The FTSE 100 index of stocks rose in trading on Thursday as sluggish UK GDP numbers led to falls in pound sterling. The index was up 0.60% to 7,384.18.
Retail has come under significant pressure in recent months thanks to supply chain issues across the globe, but there are now some bright spots among the difficulties.
High street clothing and food retailer Marks & Spencer Group (MKS) has delivered booming profits, food sales helped it to bounce back from the pandemic.
As a result, the firm has upgraded its outlook for its next set of earnings – the first time this has happened for the brand in the 21st Century.
The firm’s boss Steve Rowe said in the company update that "for the first time we can see that the hard yards of driving long-term change are beginning to be borne out in our performance".
M&S’s transition from a clothing retailer-focus to selling groceries couldn’t have been timelier either. The unexpected upturn in fortunes comes as high street fashion retail struggles to adapt to the post-pandemic world.

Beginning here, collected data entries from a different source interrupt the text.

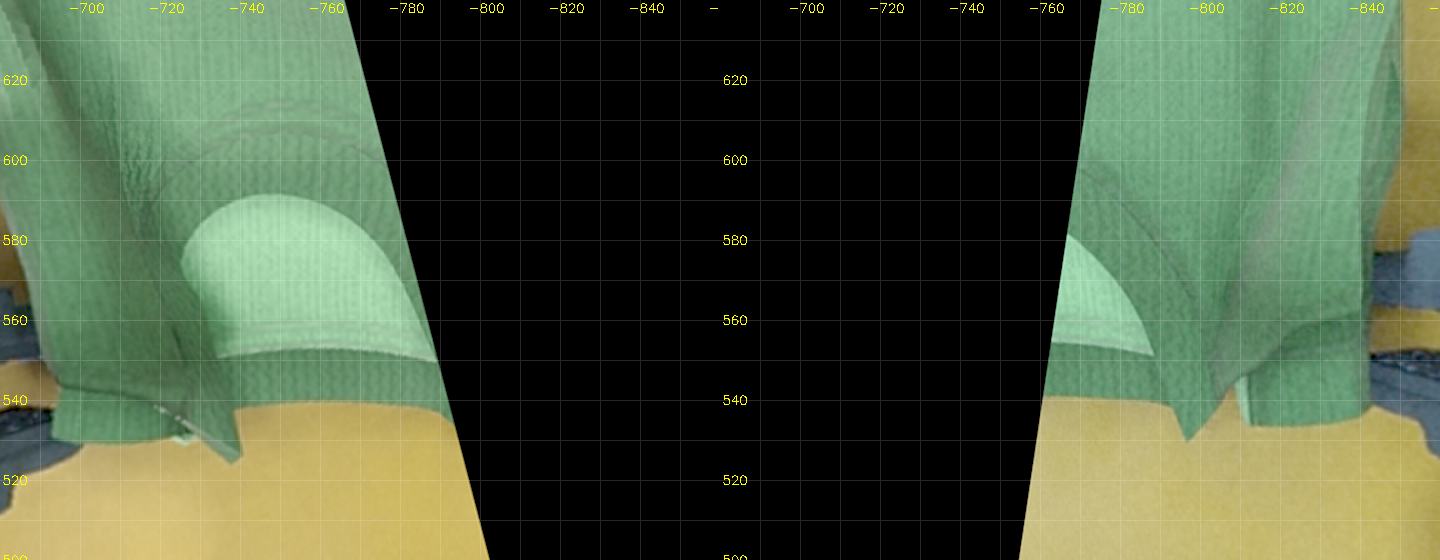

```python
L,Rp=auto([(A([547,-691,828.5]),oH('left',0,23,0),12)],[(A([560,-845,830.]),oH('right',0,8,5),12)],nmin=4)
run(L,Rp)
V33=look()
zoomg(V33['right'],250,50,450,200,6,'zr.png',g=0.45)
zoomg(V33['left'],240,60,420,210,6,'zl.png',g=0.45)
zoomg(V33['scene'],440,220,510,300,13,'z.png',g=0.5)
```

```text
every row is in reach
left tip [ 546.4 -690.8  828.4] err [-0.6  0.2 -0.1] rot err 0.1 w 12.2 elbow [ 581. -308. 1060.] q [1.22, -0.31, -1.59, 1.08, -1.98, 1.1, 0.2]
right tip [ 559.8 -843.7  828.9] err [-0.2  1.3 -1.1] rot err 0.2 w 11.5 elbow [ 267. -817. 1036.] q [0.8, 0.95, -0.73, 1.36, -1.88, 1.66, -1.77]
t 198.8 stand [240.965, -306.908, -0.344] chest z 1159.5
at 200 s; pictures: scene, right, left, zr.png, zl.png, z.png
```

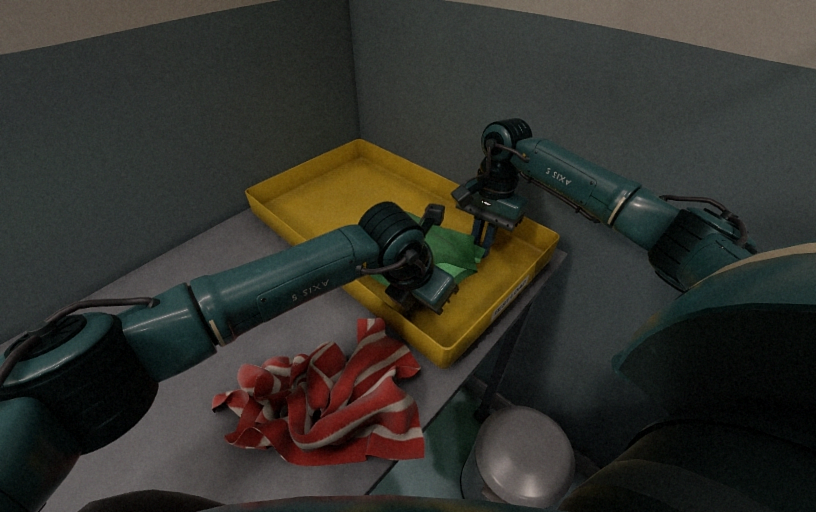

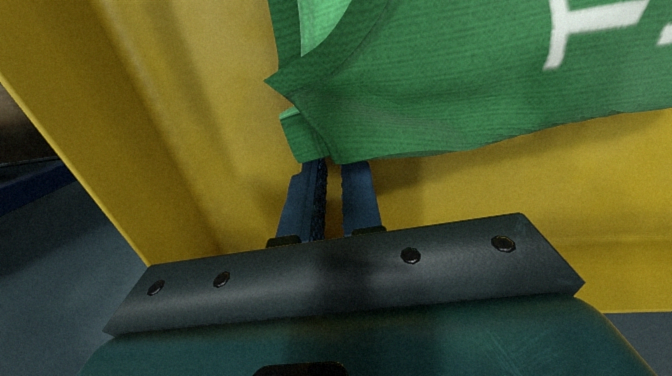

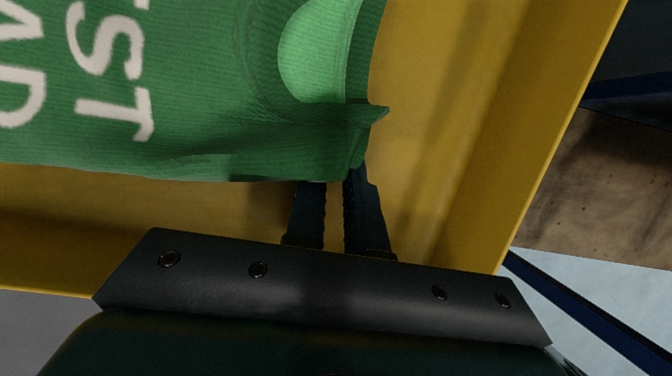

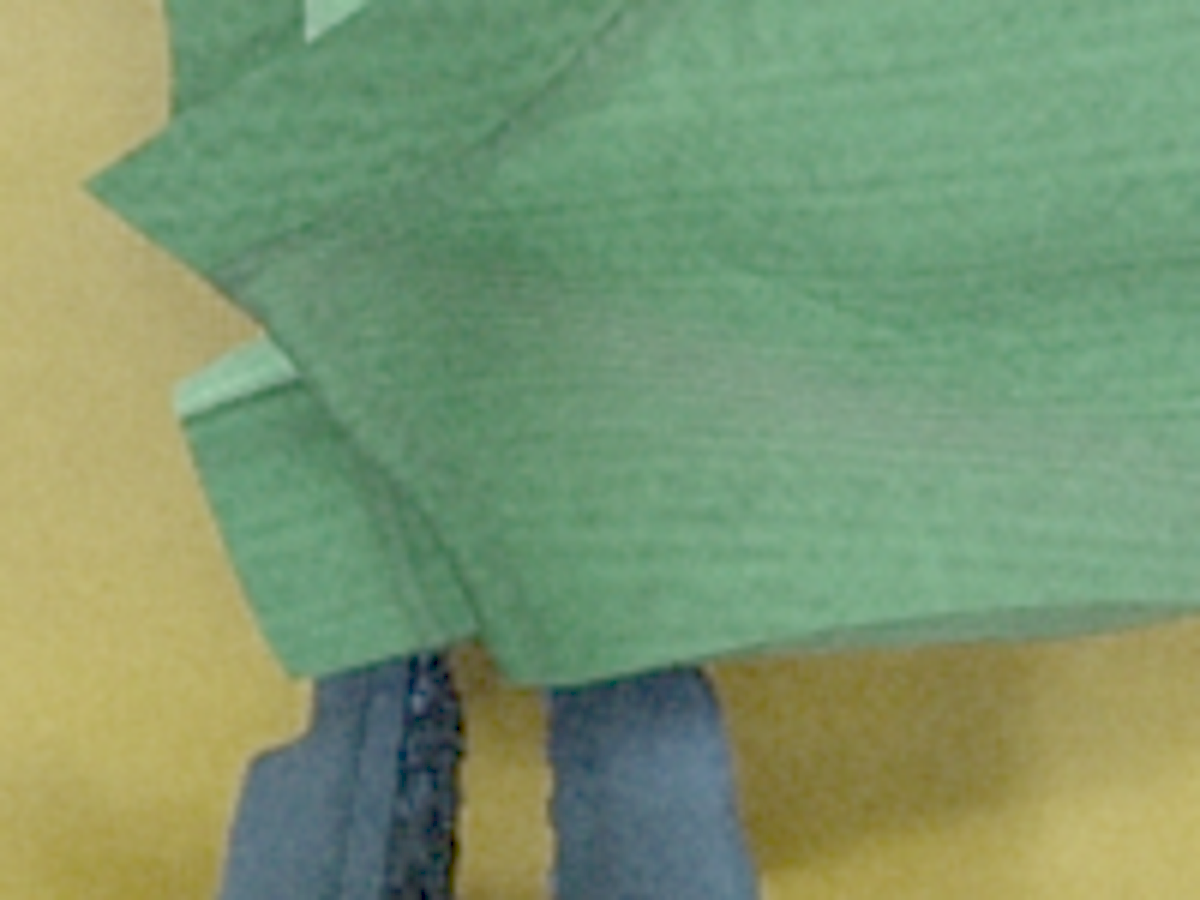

Big-name brands such as Topshop and Debenhams have disappeared from physical retail over the past year but online names such as ASOS (ASC) and Boohoo (BOO) have largely muscled into the gap left by those ailing fashion brands.

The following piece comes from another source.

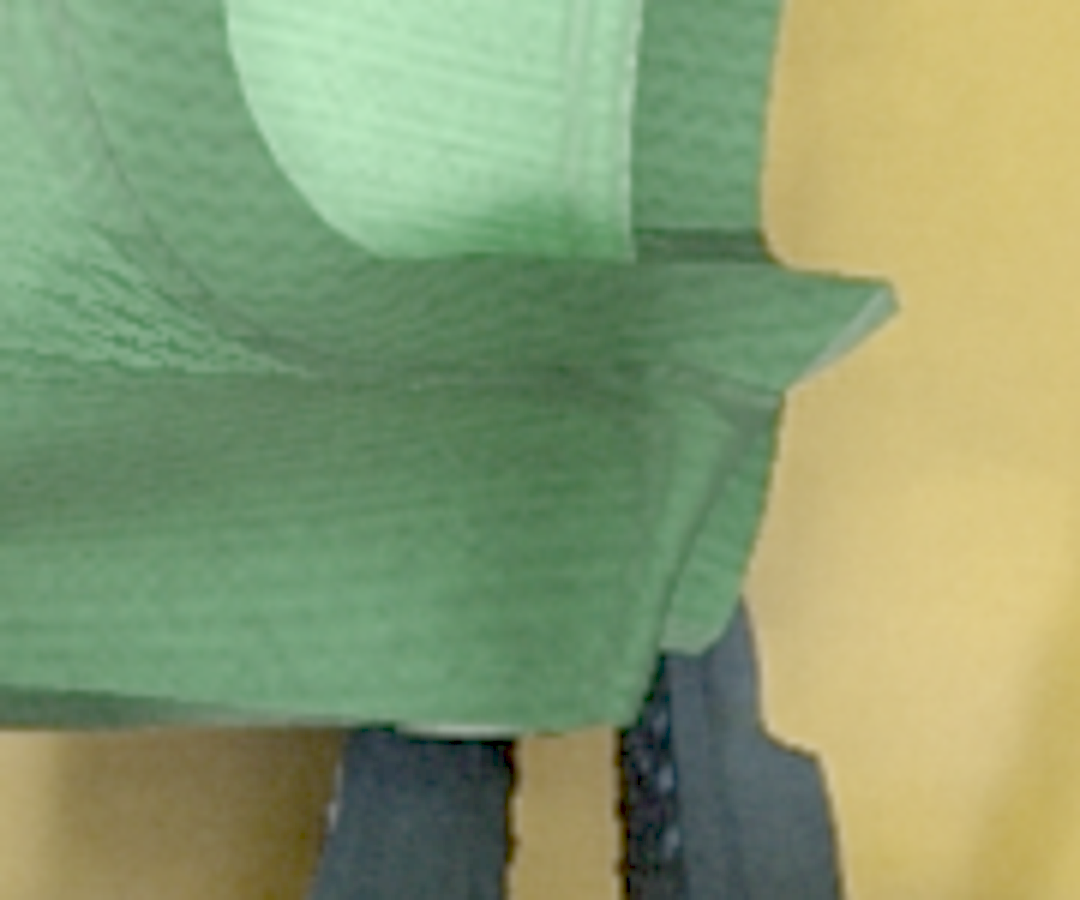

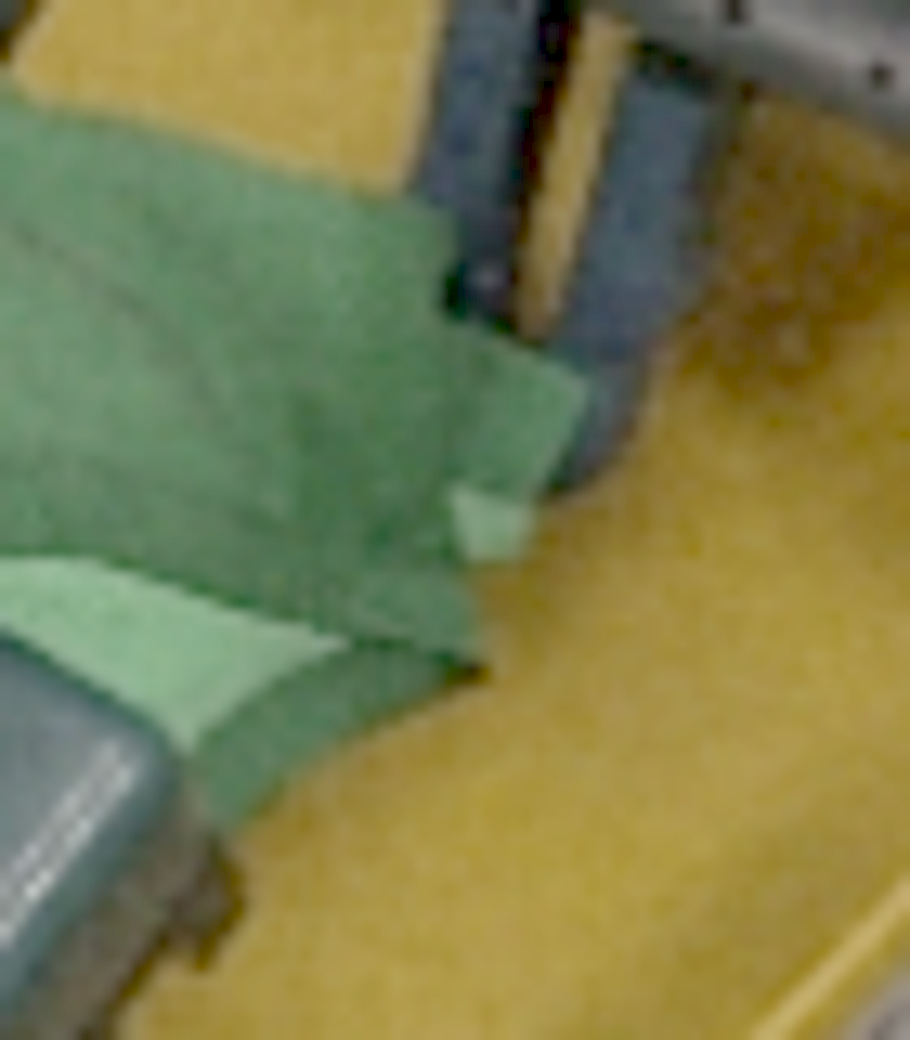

As demand soars and price rises bite however, the challenge for these firms is to keep costs under control and avoid passing on too much inflation to customers, most of whom will be extremely cost-conscious.
The UK’s economy grew 1.3% in the third quarter, down from 5.5% in Q2.

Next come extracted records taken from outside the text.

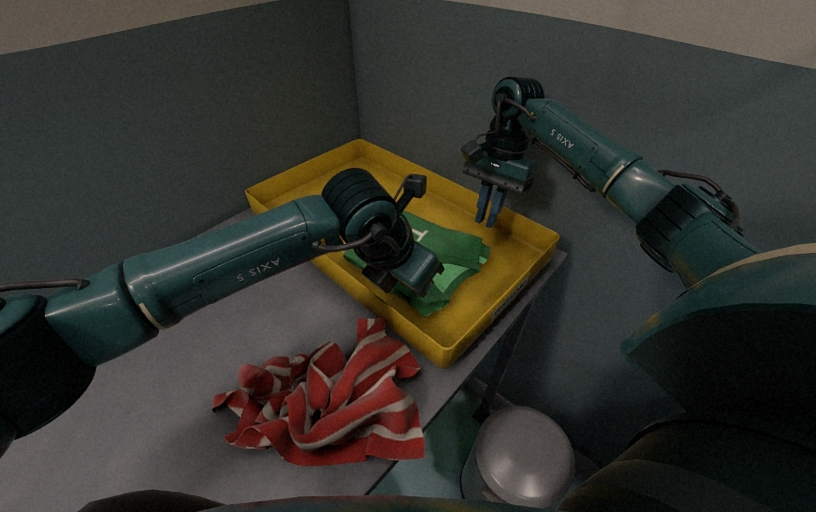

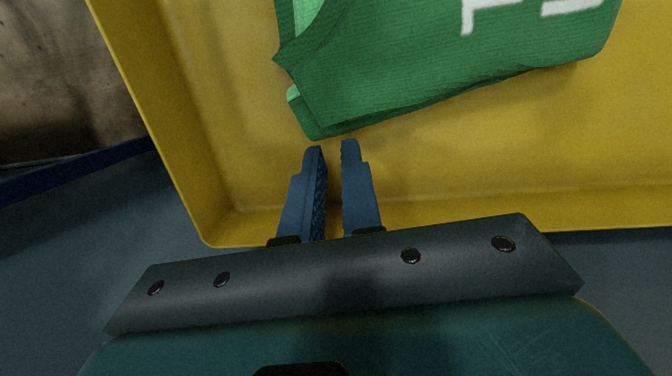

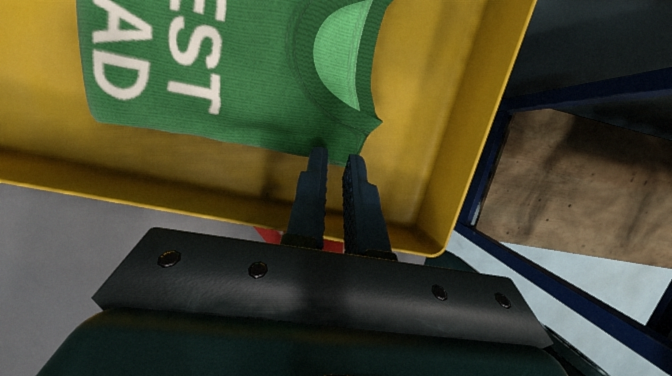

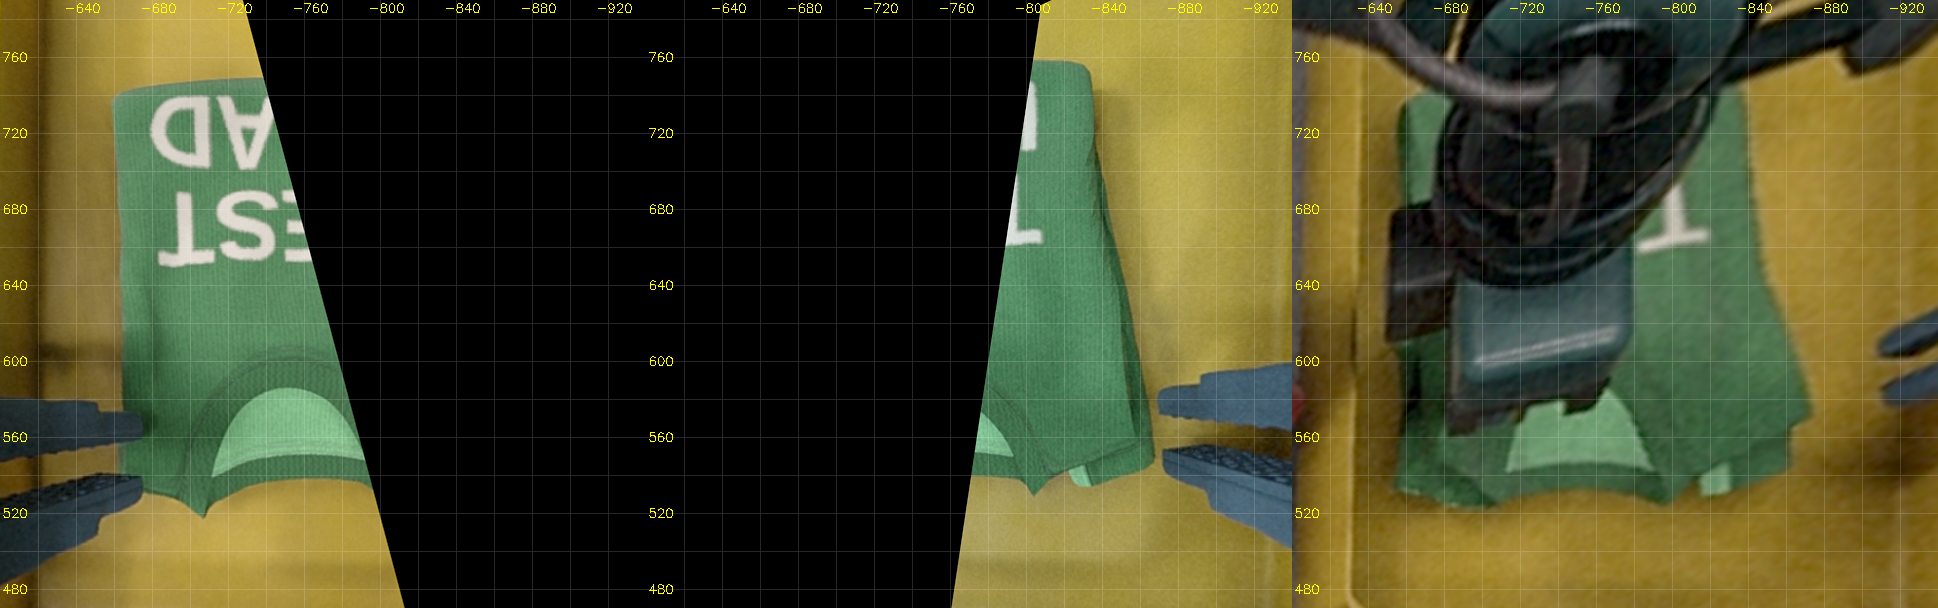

The latest GDP reading puts the UK at the back for growth in G7 nations, where nations such as the US have already surpassed pre-pandemic levels.
The slowdown in growth will be cause for concern for policymakers as the UK’s economy still sits some 2.1% smaller than pre-pandemic levels.
The question for the Bank of England now will be how to react to an economic environment which is beginning to look similar in character to the 1970s – where inflation was rampant but economic growth missing.
The issue for monetary policy decision makers is whether or not to hike rates to quell inflation. While the economy is not at ‘stagflation’ levels yet hiking rates could kill an already slowing economic recovery and lead to rising unemployment.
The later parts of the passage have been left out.